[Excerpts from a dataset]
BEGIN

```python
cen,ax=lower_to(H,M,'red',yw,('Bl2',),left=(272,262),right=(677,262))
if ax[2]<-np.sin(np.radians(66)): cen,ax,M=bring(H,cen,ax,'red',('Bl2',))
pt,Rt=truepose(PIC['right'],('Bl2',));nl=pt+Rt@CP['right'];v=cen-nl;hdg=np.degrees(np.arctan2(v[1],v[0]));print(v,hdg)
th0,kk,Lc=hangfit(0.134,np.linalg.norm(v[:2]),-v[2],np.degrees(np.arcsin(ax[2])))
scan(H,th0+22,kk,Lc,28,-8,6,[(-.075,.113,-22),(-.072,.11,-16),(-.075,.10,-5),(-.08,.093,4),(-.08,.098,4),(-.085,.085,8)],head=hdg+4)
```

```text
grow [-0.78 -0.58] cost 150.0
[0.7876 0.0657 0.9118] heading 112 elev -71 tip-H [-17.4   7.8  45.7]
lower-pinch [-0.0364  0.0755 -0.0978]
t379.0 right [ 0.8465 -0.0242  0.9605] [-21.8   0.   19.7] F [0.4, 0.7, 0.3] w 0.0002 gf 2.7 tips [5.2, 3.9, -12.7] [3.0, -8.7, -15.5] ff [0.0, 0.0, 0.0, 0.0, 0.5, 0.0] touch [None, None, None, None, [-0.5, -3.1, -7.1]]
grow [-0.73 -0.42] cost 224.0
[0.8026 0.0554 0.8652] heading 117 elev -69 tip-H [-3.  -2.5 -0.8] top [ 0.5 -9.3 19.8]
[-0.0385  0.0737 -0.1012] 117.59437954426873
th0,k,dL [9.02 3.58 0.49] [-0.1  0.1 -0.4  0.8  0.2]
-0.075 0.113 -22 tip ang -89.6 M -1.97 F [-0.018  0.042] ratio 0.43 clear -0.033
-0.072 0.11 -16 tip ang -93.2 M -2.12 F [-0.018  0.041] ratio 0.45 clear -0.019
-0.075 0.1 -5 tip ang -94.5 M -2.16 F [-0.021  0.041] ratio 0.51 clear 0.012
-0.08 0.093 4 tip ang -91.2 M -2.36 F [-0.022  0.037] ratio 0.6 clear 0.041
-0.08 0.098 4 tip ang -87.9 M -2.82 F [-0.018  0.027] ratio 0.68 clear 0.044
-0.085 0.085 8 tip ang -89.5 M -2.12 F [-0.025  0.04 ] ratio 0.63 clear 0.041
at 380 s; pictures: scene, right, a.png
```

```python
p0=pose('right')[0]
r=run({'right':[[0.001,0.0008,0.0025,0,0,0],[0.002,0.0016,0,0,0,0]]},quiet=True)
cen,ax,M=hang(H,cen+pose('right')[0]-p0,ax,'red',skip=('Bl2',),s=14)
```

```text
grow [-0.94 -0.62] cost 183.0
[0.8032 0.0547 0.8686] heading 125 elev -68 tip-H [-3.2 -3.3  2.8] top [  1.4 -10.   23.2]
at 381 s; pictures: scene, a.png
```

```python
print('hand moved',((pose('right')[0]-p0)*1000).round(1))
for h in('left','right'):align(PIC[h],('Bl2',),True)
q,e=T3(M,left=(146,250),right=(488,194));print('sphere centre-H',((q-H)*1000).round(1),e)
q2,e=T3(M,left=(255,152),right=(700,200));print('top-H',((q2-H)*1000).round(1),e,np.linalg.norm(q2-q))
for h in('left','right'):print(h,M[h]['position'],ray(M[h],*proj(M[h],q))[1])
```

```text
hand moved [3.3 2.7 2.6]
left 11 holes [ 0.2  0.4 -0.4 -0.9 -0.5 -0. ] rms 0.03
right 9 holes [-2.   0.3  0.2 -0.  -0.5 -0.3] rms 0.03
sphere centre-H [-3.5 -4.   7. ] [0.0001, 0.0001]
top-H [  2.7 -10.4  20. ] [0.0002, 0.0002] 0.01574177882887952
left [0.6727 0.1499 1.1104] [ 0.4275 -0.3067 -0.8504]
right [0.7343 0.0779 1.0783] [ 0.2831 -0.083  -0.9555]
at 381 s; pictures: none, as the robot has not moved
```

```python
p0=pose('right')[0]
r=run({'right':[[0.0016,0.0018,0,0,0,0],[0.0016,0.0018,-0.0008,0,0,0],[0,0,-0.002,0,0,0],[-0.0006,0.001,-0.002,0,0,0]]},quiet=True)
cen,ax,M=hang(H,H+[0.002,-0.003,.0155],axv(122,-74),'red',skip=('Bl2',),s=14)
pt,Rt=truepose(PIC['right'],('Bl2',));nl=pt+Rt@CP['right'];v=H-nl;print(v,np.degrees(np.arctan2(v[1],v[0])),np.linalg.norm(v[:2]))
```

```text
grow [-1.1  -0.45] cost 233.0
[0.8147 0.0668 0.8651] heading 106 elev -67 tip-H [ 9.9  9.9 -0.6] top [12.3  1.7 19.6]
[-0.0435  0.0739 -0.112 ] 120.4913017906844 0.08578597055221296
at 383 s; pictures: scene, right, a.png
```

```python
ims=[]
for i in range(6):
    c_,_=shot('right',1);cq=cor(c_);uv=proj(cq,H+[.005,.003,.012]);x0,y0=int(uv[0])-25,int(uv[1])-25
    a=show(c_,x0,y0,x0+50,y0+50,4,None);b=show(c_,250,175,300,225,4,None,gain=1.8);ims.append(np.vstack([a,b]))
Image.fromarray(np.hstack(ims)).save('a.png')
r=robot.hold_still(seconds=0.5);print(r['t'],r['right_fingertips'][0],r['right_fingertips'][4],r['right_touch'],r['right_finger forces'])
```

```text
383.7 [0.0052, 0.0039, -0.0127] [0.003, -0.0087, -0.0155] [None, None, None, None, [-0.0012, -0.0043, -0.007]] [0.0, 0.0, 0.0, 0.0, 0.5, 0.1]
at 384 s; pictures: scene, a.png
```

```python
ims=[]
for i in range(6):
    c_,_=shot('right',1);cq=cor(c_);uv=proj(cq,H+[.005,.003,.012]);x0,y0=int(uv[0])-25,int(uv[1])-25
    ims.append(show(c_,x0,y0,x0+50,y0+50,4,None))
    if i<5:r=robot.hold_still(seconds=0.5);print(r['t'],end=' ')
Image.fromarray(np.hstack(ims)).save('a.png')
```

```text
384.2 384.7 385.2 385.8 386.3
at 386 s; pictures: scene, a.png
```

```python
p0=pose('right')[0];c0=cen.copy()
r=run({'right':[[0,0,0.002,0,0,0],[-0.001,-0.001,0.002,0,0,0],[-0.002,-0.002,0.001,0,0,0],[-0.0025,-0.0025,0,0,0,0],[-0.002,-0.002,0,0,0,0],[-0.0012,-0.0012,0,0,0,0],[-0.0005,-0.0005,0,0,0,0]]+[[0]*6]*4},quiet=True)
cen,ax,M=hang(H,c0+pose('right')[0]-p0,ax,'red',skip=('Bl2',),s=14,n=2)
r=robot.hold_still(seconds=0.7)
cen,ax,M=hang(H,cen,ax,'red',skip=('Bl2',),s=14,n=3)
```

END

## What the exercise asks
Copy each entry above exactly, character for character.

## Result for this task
```python
cen,ax=lower_to(H,M,'red',yw,('Bl2',),left=(272,262),right=(677,262))
if ax[2]<-np.sin(np.radians(66)): cen,ax,M=bring(H,cen,ax,'red',('Bl2',))
pt,Rt=truepose(PIC['right'],('Bl2',));nl=pt+Rt@CP['right'];v=cen-nl;hdg=np.degrees(np.arctan2(v[1],v[0]));print(v,hdg)
th0,kk,Lc=hangfit(0.134,np.linalg.norm(v[:2]),-v[2],np.degrees(np.arcsin(ax[2])))
scan(H,th0+22,kk,Lc,28,-8,6,[(-.075,.113,-22),(-.072,.11,-16),(-.075,.10,-5),(-.08,.093,4),(-.08,.098,4),(-.085,.085,8)],head=hdg+4)
```

```text
grow [-0.78 -0.58] cost 150.0
[0.7876 0.0657 0.9118] heading 112 elev -71 tip-H [-17.4   7.8  45.7]
lower-pinch [-0.0364  0.0755 -0.0978]
t379.0 right [ 0.8465 -0.0242  0.9605] [-21.8   0.   19.7] F [0.4, 0.7, 0.3] w 0.0002 gf 2.7 tips [5.2, 3.9, -12.7] [3.0, -8.7, -15.5] ff [0.0, 0.0, 0.0, 0.0, 0.5, 0.0] touch [None, None, None, None, [-0.5, -3.1, -7.1]]
grow [-0.73 -0.42] cost 224.0
[0.8026 0.0554 0.8652] heading 117 elev -69 tip-H [-3.  -2.5 -0.8] top [ 0.5 -9.3 19.8]
[-0.0385  0.0737 -0.1012] 117.59437954426873
th0,k,dL [9.02 3.58 0.49] [-0.1  0.1 -0.4  0.8  0.2]
-0.075 0.113 -22 tip ang -89.6 M -1.97 F [-0.018  0.042] ratio 0.43 clear -0.033
-0.072 0.11 -16 tip ang -93.2 M -2.12 F [-0.018  0.041] ratio 0.45 clear -0.019
-0.075 0.1 -5 tip ang -94.5 M -2.16 F [-0.021  0.041] ratio 0.51 clear 0.012
-0.08 0.093 4 tip ang -91.2 M -2.36 F [-0.022  0.037] ratio 0.6 clear 0.041
-0.08 0.098 4 tip ang -87.9 M -2.82 F [-0.018  0.027] ratio 0.68 clear 0.044
-0.085 0.085 8 tip ang -89.5 M -2.12 F [-0.025  0.04 ] ratio 0.63 clear 0.041
at 380 s; pictures: scene, right, a.png
```

```python
p0=pose('right')[0]
r=run({'right':[[0.001,0.0008,0.0025,0,0,0],[0.002,0.0016,0,0,0,0]]},quiet=True)
cen,ax,M=hang(H,cen+pose('right')[0]-p0,ax,'red',skip=('Bl2',),s=14)
```

```text
grow [-0.94 -0.62] cost 183.0
[0.8032 0.0547 0.8686] heading 125 elev -68 tip-H [-3.2 -3.3  2.8] top [  1.4 -10.   23.2]
at 381 s; pictures: scene, a.png
```

```python
print('hand moved',((pose('right')[0]-p0)*1000).round(1))
for h in('left','right'):align(PIC[h],('Bl2',),True)
q,e=T3(M,left=(146,250),right=(488,194));print('sphere centre-H',((q-H)*1000).round(1),e)
q2,e=T3(M,left=(255,152),right=(700,200));print('top-H',((q2-H)*1000).round(1),e,np.linalg.norm(q2-q))
for h in('left','right'):print(h,M[h]['position'],ray(M[h],*proj(M[h],q))[1])
```

```text
hand moved [3.3 2.7 2.6]
left 11 holes [ 0.2  0.4 -0.4 -0.9 -0.5 -0. ] rms 0.03
right 9 holes [-2.   0.3  0.2 -0.  -0.5 -0.3] rms 0.03
sphere centre-H [-3.5 -4.   7. ] [0.0001, 0.0001]
top-H [  2.7 -10.4  20. ] [0.0002, 0.0002] 0.01574177882887952
left [0.6727 0.1499 1.1104] [ 0.4275 -0.3067 -0.8504]
right [0.7343 0.0779 1.0783] [ 0.2831 -0.083  -0.9555]
at 381 s; pictures: none, as the robot has not moved
```

```python
p0=pose('right')[0]
r=run({'right':[[0.0016,0.0018,0,0,0,0],[0.0016,0.0018,-0.0008,0,0,0],[0,0,-0.002,0,0,0],[-0.0006,0.001,-0.002,0,0,0]]},quiet=True)
cen,ax,M=hang(H,H+[0.002,-0.003,.0155],axv(122,-74),'red',skip=('Bl2',),s=14)
pt,Rt=truepose(PIC['right'],('Bl2',));nl=pt+Rt@CP['right'];v=H-nl;print(v,np.degrees(np.arctan2(v[1],v[0])),np.linalg.norm(v[:2]))
```

```text
grow [-1.1  -0.45] cost 233.0
[0.8147 0.0668 0.8651] heading 106 elev -67 tip-H [ 9.9  9.9 -0.6] top [12.3  1.7 19.6]
[-0.0435  0.0739 -0.112 ] 120.4913017906844 0.08578597055221296
at 383 s; pictures: scene, right, a.png
```

```python
ims=[]
for i in range(6):
    c_,_=shot('right',1);cq=cor(c_);uv=proj(cq,H+[.005,.003,.012]);x0,y0=int(uv[0])-25,int(uv[1])-25
    a=show(c_,x0,y0,x0+50,y0+50,4,None);b=show(c_,250,175,300,225,4,None,gain=1.8);ims.append(np.vstack([a,b]))
Image.fromarray(np.hstack(ims)).save('a.png')
r=robot.hold_still(seconds=0.5);print(r['t'],r['right_fingertips'][0],r['right_fingertips'][4],r['right_touch'],r['right_finger forces'])
```

```text
383.7 [0.0052, 0.0039, -0.0127] [0.003, -0.0087, -0.0155] [None, None, None, None, [-0.0012, -0.0043, -0.007]] [0.0, 0.0, 0.0, 0.0, 0.5, 0.1]
at 384 s; pictures: scene, a.png
```

```python
ims=[]
for i in range(6):
    c_,_=shot('right',1);cq=cor(c_);uv=proj(cq,H+[.005,.003,.012]);x0,y0=int(uv[0])-25,int(uv[1])-25
    ims.append(show(c_,x0,y0,x0+50,y0+50,4,None))
    if i<5:r=robot.hold_still(seconds=0.5);print(r['t'],end=' ')
Image.fromarray(np.hstack(ims)).save('a.png')
```

```text
384.2 384.7 385.2 385.8 386.3
at 386 s; pictures: scene, a.png
```

```python
p0=pose('right')[0];c0=cen.copy()
r=run({'right':[[0,0,0.002,0,0,0],[-0.001,-0.001,0.002,0,0,0],[-0.002,-0.002,0.001,0,0,0],[-0.0025,-0.0025,0,0,0,0],[-0.002,-0.002,0,0,0,0],[-0.0012,-0.0012,0,0,0,0],[-0.0005,-0.0005,0,0,0,0]]+[[0]*6]*4},quiet=True)
cen,ax,M=hang(H,c0+pose('right')[0]-p0,ax,'red',skip=('Bl2',),s=14,n=2)
r=robot.hold_still(seconds=0.7)
cen,ax,M=hang(H,cen,ax,'red',skip=('Bl2',),s=14,n=3)
```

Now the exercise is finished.